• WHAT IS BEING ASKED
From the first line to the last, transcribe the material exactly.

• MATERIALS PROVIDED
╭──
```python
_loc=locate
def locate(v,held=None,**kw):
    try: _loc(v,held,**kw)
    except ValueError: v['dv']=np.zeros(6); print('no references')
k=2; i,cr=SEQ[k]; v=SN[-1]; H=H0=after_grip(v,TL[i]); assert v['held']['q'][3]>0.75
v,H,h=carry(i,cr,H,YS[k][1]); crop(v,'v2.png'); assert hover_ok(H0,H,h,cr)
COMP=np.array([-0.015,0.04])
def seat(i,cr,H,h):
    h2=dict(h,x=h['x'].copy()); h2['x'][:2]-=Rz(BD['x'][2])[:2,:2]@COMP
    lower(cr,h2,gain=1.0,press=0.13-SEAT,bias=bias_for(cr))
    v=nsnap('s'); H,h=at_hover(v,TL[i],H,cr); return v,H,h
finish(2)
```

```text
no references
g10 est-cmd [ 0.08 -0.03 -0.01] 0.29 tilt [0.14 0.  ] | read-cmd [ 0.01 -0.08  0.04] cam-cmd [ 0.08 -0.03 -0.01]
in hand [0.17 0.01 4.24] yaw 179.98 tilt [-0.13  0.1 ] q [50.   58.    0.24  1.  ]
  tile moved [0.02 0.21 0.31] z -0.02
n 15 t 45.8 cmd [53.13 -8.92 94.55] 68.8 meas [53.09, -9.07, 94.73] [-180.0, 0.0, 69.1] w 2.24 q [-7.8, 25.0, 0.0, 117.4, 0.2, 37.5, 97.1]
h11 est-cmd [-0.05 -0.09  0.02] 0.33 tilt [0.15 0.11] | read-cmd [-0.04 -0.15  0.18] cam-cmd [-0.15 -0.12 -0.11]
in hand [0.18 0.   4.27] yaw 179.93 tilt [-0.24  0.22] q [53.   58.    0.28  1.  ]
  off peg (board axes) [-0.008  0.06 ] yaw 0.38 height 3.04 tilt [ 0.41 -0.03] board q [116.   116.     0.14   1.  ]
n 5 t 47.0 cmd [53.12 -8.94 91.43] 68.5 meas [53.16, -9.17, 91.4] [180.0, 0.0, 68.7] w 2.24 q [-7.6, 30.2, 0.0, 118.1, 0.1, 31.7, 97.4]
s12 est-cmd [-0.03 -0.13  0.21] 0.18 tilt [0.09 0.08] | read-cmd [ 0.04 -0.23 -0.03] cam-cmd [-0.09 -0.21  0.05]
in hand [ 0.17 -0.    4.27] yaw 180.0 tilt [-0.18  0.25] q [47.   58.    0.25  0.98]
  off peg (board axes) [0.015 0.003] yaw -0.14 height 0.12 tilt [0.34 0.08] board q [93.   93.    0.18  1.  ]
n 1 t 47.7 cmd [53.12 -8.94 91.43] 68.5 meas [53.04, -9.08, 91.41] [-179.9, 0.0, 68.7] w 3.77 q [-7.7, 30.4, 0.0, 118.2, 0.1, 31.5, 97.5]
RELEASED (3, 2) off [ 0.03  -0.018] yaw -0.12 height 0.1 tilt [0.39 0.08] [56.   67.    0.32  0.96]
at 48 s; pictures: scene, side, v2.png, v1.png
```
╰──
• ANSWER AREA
```python
_loc=locate
def locate(v,held=None,**kw):
    try: _loc(v,held,**kw)
    except ValueError: v['dv']=np.zeros(6); print('no references')
k=2; i,cr=SEQ[k]; v=SN[-1]; H=H0=after_grip(v,TL[i]); assert v['held']['q'][3]>0.75
v,H,h=carry(i,cr,H,YS[k][1]); crop(v,'v2.png'); assert hover_ok(H0,H,h,cr)
COMP=np.array([-0.015,0.04])
def seat(i,cr,H,h):
    h2=dict(h,x=h['x'].copy()); h2['x'][:2]-=Rz(BD['x'][2])[:2,:2]@COMP
    lower(cr,h2,gain=1.0,press=0.13-SEAT,bias=bias_for(cr))
    v=nsnap('s'); H,h=at_hover(v,TL[i],H,cr); return v,H,h
finish(2)
```

```text
no references
g10 est-cmd [ 0.08 -0.03 -0.01] 0.29 tilt [0.14 0.  ] | read-cmd [ 0.01 -0.08  0.04] cam-cmd [ 0.08 -0.03 -0.01]
in hand [0.17 0.01 4.24] yaw 179.98 tilt [-0.13  0.1 ] q [50.   58.    0.24  1.  ]
  tile moved [0.02 0.21 0.31] z -0.02
n 15 t 45.8 cmd [53.13 -8.92 94.55] 68.8 meas [53.09, -9.07, 94.73] [-180.0, 0.0, 69.1] w 2.24 q [-7.8, 25.0, 0.0, 117.4, 0.2, 37.5, 97.1]
h11 est-cmd [-0.05 -0.09  0.02] 0.33 tilt [0.15 0.11] | read-cmd [-0.04 -0.15  0.18] cam-cmd [-0.15 -0.12 -0.11]
in hand [0.18 0.   4.27] yaw 179.93 tilt [-0.24  0.22] q [53.   58.    0.28  1.  ]
  off peg (board axes) [-0.008  0.06 ] yaw 0.38 height 3.04 tilt [ 0.41 -0.03] board q [116.   116.     0.14   1.  ]
n 5 t 47.0 cmd [53.12 -8.94 91.43] 68.5 meas [53.16, -9.17, 91.4] [180.0, 0.0, 68.7] w 2.24 q [-7.6, 30.2, 0.0, 118.1, 0.1, 31.7, 97.4]
s12 est-cmd [-0.03 -0.13  0.21] 0.18 tilt [0.09 0.08] | read-cmd [ 0.04 -0.23 -0.03] cam-cmd [-0.09 -0.21  0.05]
in hand [ 0.17 -0.    4.27] yaw 180.0 tilt [-0.18  0.25] q [47.   58.    0.25  0.98]
  off peg (board axes) [0.015 0.003] yaw -0.14 height 0.12 tilt [0.34 0.08] board q [93.   93.    0.18  1.  ]
n 1 t 47.7 cmd [53.12 -8.94 91.43] 68.5 meas [53.04, -9.08, 91.41] [-179.9, 0.0, 68.7] w 3.77 q [-7.7, 30.4, 0.0, 118.2, 0.1, 31.5, 97.5]
RELEASED (3, 2) off [ 0.03  -0.018] yaw -0.12 height 0.1 tilt [0.39 0.08] [56.   67.    0.32  0.96]
at 48 s; pictures: scene, side, v2.png, v1.png
```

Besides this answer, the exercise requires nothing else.